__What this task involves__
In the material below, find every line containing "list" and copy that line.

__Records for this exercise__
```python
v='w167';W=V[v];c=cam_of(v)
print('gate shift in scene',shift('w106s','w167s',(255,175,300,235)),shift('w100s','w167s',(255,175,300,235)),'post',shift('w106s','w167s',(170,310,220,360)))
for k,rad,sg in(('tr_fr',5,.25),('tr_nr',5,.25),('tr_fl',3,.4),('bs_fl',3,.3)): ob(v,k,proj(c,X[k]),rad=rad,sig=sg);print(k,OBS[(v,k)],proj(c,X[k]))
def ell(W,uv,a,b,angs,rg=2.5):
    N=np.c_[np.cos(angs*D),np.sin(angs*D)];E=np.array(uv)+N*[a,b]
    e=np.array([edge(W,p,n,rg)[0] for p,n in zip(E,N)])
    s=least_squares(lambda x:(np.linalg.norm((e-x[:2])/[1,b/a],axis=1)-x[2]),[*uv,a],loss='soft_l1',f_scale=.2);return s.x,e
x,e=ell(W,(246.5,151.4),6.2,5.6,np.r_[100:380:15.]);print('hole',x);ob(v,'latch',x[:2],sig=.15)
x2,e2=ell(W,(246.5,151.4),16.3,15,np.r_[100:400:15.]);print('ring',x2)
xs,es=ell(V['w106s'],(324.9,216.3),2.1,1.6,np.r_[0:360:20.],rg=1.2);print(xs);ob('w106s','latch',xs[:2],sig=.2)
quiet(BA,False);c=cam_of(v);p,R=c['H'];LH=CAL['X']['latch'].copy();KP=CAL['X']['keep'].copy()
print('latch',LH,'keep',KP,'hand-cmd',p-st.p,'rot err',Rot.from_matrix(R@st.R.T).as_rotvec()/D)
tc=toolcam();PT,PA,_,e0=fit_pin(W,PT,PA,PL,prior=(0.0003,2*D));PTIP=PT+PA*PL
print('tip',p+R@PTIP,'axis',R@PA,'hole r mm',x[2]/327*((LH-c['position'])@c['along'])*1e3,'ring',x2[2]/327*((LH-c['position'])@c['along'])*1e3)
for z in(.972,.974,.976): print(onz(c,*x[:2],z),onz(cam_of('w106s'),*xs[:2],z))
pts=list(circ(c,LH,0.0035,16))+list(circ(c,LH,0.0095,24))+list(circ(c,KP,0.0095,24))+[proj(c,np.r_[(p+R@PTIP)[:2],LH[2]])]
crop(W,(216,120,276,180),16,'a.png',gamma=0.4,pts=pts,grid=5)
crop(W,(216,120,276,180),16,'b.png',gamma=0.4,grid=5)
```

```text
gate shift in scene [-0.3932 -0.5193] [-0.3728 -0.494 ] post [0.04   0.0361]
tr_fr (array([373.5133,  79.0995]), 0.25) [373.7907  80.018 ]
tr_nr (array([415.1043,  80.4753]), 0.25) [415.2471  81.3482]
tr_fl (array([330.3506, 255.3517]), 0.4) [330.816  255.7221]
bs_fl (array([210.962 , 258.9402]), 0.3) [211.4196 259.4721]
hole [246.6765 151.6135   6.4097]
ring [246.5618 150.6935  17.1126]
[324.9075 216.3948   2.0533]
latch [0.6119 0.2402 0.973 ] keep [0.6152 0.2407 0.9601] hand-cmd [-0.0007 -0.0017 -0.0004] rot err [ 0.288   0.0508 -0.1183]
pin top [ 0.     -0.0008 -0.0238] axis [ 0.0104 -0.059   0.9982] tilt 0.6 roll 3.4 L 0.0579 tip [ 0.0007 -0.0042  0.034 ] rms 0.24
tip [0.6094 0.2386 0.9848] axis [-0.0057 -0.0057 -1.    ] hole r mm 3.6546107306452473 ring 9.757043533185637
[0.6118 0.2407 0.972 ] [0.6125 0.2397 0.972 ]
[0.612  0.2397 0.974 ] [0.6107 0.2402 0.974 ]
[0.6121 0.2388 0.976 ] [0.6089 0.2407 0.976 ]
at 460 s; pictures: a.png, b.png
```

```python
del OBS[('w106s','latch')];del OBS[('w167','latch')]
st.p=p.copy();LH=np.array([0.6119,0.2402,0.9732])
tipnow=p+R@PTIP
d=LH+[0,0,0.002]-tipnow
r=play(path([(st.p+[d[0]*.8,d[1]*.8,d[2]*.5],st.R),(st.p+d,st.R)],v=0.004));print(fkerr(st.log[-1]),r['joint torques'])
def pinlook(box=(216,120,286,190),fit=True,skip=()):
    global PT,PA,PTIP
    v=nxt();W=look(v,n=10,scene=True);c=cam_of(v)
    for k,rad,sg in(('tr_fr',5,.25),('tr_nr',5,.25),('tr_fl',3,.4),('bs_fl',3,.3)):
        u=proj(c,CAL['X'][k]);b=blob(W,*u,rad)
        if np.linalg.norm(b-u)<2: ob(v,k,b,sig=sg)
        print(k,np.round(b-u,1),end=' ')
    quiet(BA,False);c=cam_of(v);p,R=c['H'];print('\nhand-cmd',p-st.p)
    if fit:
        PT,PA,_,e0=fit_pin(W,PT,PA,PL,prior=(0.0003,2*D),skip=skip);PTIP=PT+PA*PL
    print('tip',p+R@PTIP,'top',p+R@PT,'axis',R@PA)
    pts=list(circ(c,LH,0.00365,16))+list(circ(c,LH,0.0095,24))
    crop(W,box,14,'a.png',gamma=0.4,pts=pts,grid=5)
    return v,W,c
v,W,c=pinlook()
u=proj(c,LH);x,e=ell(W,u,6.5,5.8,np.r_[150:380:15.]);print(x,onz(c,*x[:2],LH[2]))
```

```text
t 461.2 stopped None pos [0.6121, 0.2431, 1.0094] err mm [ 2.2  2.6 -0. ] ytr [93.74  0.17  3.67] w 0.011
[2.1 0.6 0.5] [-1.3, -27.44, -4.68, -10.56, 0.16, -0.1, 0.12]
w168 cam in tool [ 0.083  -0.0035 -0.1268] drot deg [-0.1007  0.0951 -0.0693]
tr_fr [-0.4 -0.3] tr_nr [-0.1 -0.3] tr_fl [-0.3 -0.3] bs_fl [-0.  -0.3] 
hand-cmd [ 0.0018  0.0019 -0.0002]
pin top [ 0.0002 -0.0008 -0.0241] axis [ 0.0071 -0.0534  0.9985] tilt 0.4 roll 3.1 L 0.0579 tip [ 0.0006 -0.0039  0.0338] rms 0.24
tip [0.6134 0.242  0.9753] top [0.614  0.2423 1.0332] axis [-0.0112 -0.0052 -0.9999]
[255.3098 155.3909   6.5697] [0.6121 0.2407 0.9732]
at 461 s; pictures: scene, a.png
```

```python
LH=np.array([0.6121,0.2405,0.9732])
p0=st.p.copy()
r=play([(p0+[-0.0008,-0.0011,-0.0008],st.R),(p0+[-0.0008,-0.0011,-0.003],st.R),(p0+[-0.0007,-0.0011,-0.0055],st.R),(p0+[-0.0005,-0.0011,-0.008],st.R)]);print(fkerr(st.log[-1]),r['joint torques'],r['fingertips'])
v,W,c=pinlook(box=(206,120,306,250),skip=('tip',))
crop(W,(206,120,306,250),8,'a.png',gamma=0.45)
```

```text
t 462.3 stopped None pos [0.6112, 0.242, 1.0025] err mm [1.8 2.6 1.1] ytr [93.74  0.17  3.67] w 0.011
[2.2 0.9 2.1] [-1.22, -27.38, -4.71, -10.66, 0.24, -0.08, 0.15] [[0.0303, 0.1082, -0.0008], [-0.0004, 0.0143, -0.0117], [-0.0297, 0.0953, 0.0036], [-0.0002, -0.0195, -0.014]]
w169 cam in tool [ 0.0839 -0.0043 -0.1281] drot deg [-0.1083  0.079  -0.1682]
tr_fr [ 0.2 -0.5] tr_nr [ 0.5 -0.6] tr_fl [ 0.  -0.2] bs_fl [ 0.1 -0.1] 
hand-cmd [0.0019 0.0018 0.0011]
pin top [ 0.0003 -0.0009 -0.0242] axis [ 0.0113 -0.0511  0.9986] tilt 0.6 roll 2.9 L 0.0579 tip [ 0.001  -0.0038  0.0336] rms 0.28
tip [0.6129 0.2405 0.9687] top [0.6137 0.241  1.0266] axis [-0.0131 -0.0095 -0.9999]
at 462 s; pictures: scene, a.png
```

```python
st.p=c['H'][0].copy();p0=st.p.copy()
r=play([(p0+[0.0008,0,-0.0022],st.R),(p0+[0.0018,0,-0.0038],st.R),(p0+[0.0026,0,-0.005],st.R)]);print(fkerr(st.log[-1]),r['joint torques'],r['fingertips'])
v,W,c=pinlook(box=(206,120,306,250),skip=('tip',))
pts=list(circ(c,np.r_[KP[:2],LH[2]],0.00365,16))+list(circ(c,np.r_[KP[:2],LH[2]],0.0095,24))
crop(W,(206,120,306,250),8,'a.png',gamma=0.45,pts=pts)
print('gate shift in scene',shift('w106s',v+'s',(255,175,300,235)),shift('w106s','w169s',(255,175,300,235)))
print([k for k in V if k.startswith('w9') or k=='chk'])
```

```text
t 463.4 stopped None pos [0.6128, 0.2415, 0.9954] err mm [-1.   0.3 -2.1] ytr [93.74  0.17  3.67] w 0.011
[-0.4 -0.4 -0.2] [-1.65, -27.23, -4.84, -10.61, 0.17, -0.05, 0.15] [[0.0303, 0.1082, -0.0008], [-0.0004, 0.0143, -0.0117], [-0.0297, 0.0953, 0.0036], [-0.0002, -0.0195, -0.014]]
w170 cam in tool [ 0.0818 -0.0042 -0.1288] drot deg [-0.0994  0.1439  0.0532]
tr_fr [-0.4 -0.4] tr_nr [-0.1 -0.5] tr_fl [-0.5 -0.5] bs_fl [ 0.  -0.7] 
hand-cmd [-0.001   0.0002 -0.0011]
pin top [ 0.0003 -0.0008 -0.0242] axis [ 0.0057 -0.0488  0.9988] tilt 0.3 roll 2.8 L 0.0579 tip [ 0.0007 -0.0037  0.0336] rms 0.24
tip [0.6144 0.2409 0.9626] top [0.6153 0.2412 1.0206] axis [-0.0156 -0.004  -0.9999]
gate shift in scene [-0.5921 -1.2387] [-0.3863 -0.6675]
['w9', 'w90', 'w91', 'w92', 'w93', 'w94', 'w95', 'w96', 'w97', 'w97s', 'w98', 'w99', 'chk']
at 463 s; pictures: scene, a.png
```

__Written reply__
pts=list(circ(c,LH,0.0035,16))+list(circ(c,LH,0.0095,24))+list(circ(c,KP,0.0095,24))+[proj(c,np.r_[(p+R@PTIP)[:2],LH[2]])]
    pts=list(circ(c,LH,0.00365,16))+list(circ(c,LH,0.0095,24))
pts=list(circ(c,np.r_[KP[:2],LH[2]],0.00365,16))+list(circ(c,np.r_[KP[:2],LH[2]],0.0095,24))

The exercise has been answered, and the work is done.